Debiasing Techniques: IPS, Position Features, and Trade-offs
INVERSE PROPENSITY SCORING
Weight each training example by the inverse of its propensity (probability of being shown). If item A was shown with 80% probability and got a click, weight it by 1/0.8 = 1.25. If item B was shown with 10% probability and got a click, weight it by 1/0.1 = 10. This amplifies signals from items that were unlikely to be shown, correcting for selection bias.
POSITION AWARE MODELS
Train the model with position as an explicit feature. During training, the model learns that position 1 gets 5x more clicks than position 5. At serving time, set position to a constant (like position 3 for all items) to predict relevance independent of display position. This separates the position effect from the relevance signal.
EXPLORATION RATE TRADEOFF
More exploration (5-10% random traffic) provides unbiased data but hurts short term metrics.

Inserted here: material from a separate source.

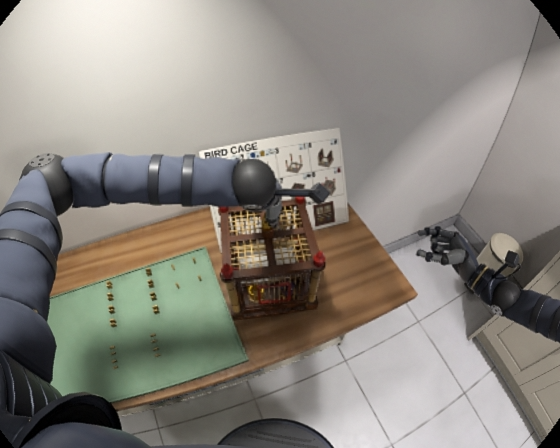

Users in exploration see suboptimal recommendations. Less exploration (1%) protects metrics but leaves you blind to new items and changing preferences. Start with 5% and reduce as your propensity estimates improve.
VARIANCE VS BIAS TRADEOFF
IPS reduces bias but increases variance. Rare events get huge weights, making training unstable. Clipping weights (capping at 10x or 100x) reduces variance but reintroduces some bias. Doubly robust estimators combine IPS with model predictions to reduce variance while maintaining low bias.